NIRANJAN HIRANANDANI | New Delhi, April 17, 2012 16:21
Tags : reserve bank of india | rbi rate cuts | repo rates | home loans | affordable homes |
 

niranjan hiranandaniThe Reserve Bank of India's (RBI) move to cut its policy repo rate by 50 basis points is a welcome surprise for the real estate sector. We feel that RBI will continue to cut the repo rates further. The direct fallout of cutting repo rate by 50 bps on the sector will be that home loan rates will come down.

Moreover, pre-payment charges for home loans are now withdrawn. This means, that if somebody prepays the loans, there cannot be any pre-payment charges. However, the fundamentals of the real estate sector will not drastically change with the RBI move. With the RBI's announcement of reduction in interest rates on home loans, there is now a possibility of people buying affordable homes and it will initiate positive sentiments to take more home loans. Though many banks have, in the recent past, voluntarily abolished the pre-payment penalties on their floating rate home loans, there is a need for ensuring uniformity across the banking system in this regard.



RBI's move comes at a time when there has been a decline in average inflation levels by over 150 bps compared to FY2011 and FY2012, thus creating headroom for interest rates to come down. So, I would expect even broader lending and deposit rates to inch down by 50 bps in the coming months, as lower inflation enables higher financial savings and improving liquidity conditions for banks.
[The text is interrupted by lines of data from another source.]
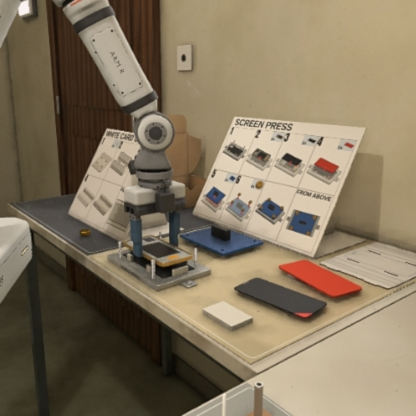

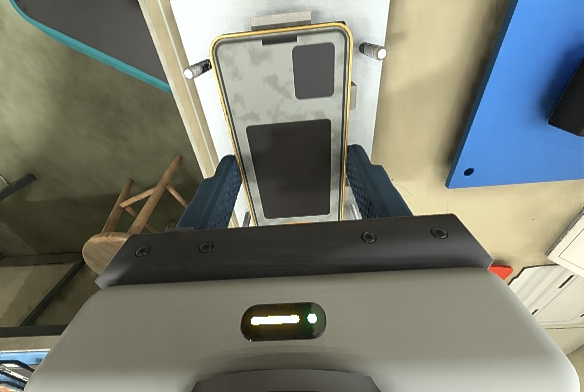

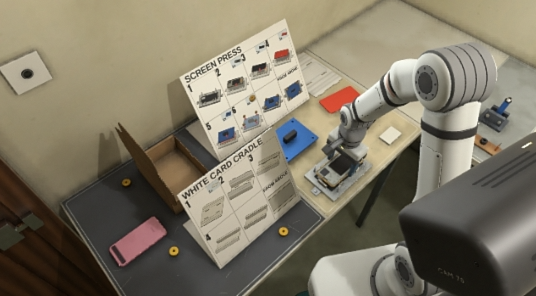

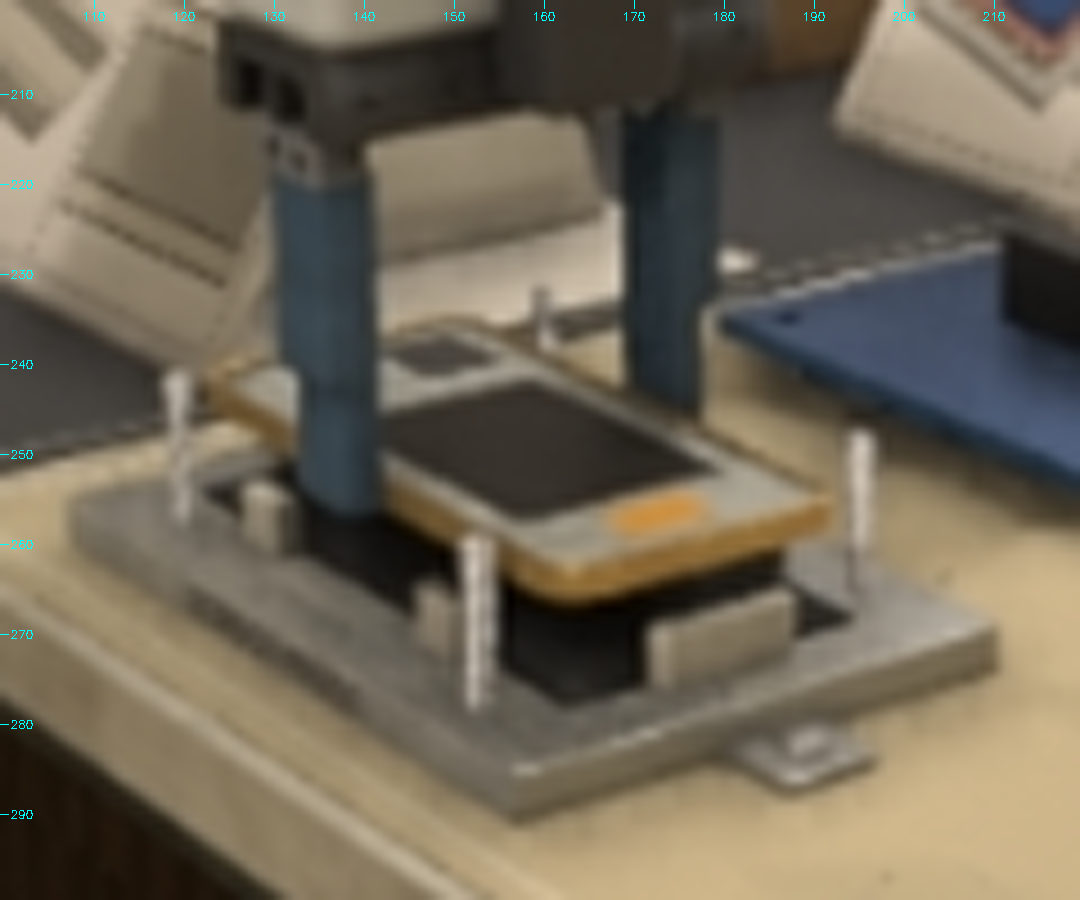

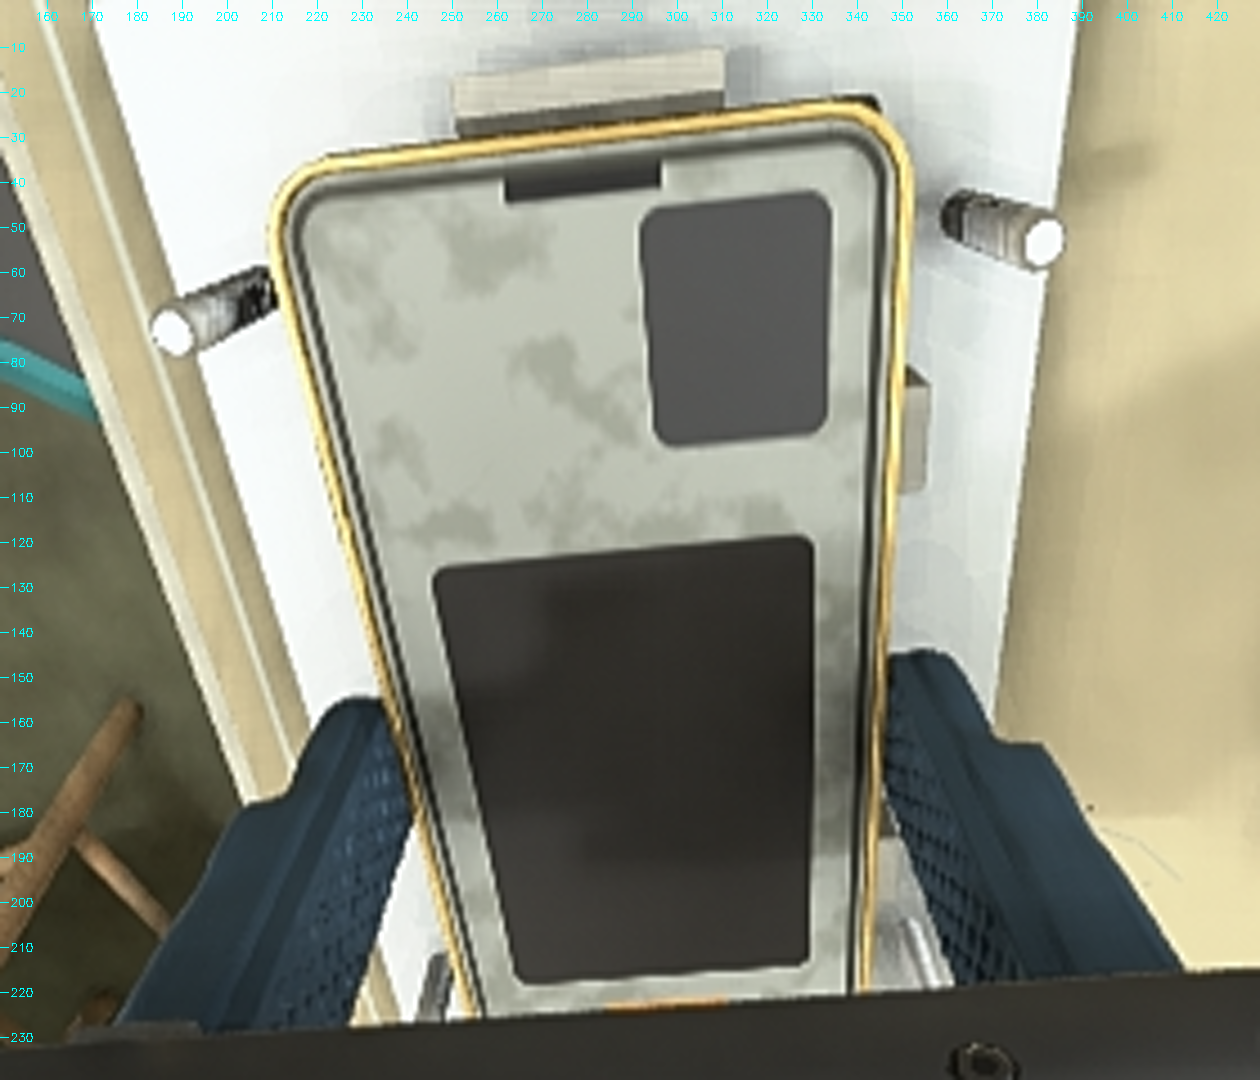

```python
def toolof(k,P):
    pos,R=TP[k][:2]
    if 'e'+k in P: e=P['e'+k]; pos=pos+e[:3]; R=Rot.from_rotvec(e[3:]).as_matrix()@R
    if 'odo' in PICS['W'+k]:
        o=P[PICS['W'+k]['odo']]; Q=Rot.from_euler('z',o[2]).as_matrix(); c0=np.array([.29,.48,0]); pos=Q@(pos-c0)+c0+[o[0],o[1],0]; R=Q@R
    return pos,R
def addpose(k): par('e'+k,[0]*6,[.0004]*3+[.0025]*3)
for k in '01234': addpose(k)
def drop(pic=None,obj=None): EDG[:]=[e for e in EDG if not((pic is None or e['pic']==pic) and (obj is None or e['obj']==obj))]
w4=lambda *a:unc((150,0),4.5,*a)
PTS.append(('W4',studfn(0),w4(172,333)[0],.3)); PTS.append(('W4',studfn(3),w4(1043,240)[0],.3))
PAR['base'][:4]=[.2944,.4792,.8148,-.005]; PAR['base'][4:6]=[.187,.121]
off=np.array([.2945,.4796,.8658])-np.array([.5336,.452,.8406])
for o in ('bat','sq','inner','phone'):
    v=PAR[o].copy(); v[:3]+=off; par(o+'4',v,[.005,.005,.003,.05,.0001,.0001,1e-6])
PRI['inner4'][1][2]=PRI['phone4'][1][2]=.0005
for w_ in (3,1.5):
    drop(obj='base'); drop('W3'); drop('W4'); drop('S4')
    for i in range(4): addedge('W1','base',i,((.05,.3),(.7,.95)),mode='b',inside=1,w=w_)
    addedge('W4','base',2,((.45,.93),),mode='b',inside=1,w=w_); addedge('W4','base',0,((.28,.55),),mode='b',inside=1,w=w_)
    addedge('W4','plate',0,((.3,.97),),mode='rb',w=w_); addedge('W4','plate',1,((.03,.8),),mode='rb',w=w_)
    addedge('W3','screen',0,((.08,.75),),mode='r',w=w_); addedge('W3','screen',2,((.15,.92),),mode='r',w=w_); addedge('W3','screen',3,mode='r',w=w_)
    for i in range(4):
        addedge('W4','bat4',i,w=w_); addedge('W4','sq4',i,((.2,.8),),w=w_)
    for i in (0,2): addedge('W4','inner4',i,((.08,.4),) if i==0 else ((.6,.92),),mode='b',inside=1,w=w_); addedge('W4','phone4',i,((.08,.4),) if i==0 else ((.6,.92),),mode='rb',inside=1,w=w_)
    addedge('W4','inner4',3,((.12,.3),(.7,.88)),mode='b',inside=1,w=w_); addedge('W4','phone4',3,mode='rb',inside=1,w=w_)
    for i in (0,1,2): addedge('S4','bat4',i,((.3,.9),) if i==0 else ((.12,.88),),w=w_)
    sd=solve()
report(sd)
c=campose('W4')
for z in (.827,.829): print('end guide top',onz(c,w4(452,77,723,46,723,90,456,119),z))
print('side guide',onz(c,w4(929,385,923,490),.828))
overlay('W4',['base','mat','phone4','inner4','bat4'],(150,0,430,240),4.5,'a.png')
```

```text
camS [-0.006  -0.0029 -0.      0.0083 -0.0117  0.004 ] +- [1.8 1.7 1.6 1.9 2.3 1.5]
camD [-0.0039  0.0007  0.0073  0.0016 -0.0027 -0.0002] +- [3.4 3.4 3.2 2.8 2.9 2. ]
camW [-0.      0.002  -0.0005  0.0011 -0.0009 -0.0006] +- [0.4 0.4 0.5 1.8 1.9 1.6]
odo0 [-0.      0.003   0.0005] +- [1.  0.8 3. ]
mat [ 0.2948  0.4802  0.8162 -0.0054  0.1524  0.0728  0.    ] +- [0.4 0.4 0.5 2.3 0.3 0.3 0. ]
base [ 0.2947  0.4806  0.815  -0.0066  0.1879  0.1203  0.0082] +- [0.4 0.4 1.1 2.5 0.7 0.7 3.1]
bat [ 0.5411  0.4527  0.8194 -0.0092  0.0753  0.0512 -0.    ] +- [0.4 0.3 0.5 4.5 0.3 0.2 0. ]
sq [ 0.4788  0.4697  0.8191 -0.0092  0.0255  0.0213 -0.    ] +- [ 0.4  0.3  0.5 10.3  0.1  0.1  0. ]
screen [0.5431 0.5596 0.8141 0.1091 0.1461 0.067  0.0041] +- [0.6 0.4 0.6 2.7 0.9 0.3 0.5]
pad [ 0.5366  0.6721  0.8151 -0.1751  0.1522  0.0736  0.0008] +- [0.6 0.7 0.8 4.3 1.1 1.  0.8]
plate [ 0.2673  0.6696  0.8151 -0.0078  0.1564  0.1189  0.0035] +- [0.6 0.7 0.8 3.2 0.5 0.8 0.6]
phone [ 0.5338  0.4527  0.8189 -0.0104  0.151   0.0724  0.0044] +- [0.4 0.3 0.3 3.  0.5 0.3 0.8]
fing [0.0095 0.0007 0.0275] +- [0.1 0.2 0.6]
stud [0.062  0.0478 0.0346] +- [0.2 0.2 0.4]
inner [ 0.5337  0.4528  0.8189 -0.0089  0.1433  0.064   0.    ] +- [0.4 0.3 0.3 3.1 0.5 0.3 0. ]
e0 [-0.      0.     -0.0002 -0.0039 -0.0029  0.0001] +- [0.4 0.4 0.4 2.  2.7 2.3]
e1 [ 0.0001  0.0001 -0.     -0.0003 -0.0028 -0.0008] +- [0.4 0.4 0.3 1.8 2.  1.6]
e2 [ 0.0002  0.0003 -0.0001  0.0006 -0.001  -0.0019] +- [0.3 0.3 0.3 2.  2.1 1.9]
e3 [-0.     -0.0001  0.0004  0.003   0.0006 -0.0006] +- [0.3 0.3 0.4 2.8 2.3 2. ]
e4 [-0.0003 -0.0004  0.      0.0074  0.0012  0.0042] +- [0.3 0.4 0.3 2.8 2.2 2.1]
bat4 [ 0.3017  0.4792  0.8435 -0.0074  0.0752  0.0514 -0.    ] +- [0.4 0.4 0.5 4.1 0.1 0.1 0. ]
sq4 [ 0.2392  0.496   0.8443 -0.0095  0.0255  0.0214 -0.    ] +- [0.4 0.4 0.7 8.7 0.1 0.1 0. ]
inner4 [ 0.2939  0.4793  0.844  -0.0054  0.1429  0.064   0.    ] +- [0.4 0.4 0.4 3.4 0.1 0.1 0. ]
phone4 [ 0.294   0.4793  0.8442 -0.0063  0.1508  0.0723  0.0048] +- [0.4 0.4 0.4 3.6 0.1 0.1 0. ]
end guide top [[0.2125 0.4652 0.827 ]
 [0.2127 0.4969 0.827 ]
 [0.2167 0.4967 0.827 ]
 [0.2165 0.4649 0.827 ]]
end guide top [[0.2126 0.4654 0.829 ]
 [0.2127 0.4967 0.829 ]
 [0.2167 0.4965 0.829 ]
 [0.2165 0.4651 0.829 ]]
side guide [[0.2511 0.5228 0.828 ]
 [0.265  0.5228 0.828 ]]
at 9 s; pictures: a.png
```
Interestingly, in order to keep inflation expectations anchored, the RBI has appropriately also kept inflation within its control, pointing out that potential GDP growth is likely to be closer to 7.5%. So, I feel that the overall headroom for interest rates to come down is likely to be a moderate 75-100 bps over the course of the year, which itself is a major positive for the overall corporate earnings growth outlook, especially for banks and infrastructure.

 
(Disclaimer: The views expressed in the blog are that of the author and does not necessarily reflect the editorial policy of The Sunday Indian)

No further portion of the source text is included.